我が家の敷地も舗装されており、ベランダもコンクリート。(当たり前?)
「緑が足りない」ということで、
先日、"細ねぎ"の種と安い土を購入し、
近くのスーパーでもらってきた発泡スチロールのデカイ箱に植えてみた。

なぜ"細ねぎ"か?
育てやすいということと、
私は料理を何でも自分で作れるので薬味に大量のネギを消費するから。
"花を愛でる"という清い心をあまり持ち合わせていないようで、
つい、実用的なものに走ってしまう。
それでも、"何かを育て、成長の過程を楽しむ"という喜びは
得られるものだ。


横浜にいたときの住み家は
いわゆる"ハマ"の印象とは程遠い内陸部(?)の田舎にあり、
伊豆の山奥にでも来たかのような場所。
家の前には林があり、10秒も歩けば眼前に広がるは
農業専用地区とやらの畑。
1時間程度の散歩コースには事欠かない。

あるとき思い立って、
玄関先の敷地を掘ってみた。
そこに土を入れて、何かを植えたかったのだ。
舗装されてはいない土地なのだが、
その敷地内を駐車スペースにしていたと言えばお分かりのように
それはもう強力な粘土質!
10cm掘るのにもどれほど労力がいるかは、想像に難くないであろう。
しかしながら、いつのまにやら、
とり付かれた様に穴を掘りつづける自分がいた。
丸一日、太陽の下で汗をかく。
頭の中には、ドラマ「北の国から」のテーマソングより
"さだまさし"の歌声が流れる。 気分はもう五郎さん(田中邦衛)。
結局、玄関扉を開けた両サイドに畳2枚分、深さ30cmの穴を
掘ってやった。

そこに植えたのはやはり花ではなく、枝豆と大葉。

数日後の大家サンとの会話。
おめぇ、家の前を掘っただろう。

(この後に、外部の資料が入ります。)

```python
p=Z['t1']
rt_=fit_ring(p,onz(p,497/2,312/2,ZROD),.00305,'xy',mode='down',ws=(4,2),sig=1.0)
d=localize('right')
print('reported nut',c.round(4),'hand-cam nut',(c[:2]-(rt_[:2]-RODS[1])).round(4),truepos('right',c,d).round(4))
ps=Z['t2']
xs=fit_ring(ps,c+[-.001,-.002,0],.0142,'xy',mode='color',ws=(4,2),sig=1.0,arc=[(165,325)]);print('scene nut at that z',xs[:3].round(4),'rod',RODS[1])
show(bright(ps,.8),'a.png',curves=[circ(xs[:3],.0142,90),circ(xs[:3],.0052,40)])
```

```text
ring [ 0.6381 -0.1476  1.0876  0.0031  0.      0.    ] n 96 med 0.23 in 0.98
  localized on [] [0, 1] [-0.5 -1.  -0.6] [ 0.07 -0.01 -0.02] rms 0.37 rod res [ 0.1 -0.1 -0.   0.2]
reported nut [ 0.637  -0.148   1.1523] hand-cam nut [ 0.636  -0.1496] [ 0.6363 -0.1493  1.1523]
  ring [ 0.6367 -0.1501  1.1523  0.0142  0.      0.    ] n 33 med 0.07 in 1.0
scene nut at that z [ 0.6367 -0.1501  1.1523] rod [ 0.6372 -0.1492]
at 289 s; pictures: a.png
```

」
ドキッ!!
「あれじゃ、だめだ
ン??
「ちゃんと肥料足さないと、なんも育たねぇべ。
裏の家のニワトリひっつかまえて、鶏糞まかせろや。」
ガクッ。
そう、裏の家には俺が寝る頃に必ず鳴き始めるニワトリ達がいたのだ。

その年の夏に食べた手製の枝豆の上手かったこと!
少量ではあったが、香りも甘味も抜群!!
大葉も「これでもか」と言わんばかりにワンサカと育つ。
驚いたことに、毎年勝手に生えてくる。
種族保存の本能、おそるべし。

しかし、都市周辺の開発というやつは
そんな"田舎"が楽しめる場所や残しておきたい風景が相手であろうと
一向に気にしない。
道路計画とマンション建設のため、
年々まわりの木々は伐採され、
ご近所サンの家が次々立ち退きで取り壊されいくといった様を
悲しい気持ちで見ていた。
ニワトリのいた家も無くなった。
最後に我が家も取り壊しの為、引越しを余儀なくされたのであった。
無数の鳥たちやタヌキの親子はどこへ行ったのだろう。


今朝は、数ミリ程度の芽を出し始めたベランダの"細ねぎ"たちに
米のとぎ汁を与えた。
喜んでいた
・・・・・・・・・・・・
ように思えた。


うー、なんとミュージシャンらしくないお話だこと。